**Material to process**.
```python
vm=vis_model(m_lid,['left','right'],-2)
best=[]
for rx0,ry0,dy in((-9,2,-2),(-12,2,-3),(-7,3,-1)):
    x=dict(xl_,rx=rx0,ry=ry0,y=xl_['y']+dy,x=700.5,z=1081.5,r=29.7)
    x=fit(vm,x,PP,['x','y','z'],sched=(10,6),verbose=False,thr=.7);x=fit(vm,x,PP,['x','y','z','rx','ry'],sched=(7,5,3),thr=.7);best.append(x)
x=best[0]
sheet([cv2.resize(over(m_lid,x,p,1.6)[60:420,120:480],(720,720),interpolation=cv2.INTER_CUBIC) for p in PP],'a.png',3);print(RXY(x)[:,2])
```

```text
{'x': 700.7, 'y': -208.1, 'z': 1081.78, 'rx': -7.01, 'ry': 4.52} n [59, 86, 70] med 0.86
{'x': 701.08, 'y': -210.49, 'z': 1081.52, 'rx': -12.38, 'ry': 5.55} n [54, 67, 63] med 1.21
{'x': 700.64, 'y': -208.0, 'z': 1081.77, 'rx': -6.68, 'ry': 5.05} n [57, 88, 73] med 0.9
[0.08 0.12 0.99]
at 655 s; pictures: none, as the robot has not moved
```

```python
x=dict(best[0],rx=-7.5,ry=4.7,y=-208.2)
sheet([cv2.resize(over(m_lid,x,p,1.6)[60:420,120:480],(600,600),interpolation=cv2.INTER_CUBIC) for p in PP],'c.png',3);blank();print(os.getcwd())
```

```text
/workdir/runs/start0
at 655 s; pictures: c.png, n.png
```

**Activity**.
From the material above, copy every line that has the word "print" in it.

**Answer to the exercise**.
sheet([cv2.resize(over(m_lid,x,p,1.6)[60:420,120:480],(720,720),interpolation=cv2.INTER_CUBIC) for p in PP],'a.png',3);print(RXY(x)[:,2])
sheet([cv2.resize(over(m_lid,x,p,1.6)[60:420,120:480],(600,600),interpolation=cv2.INTER_CUBIC) for p in PP],'c.png',3);blank();print(os.getcwd())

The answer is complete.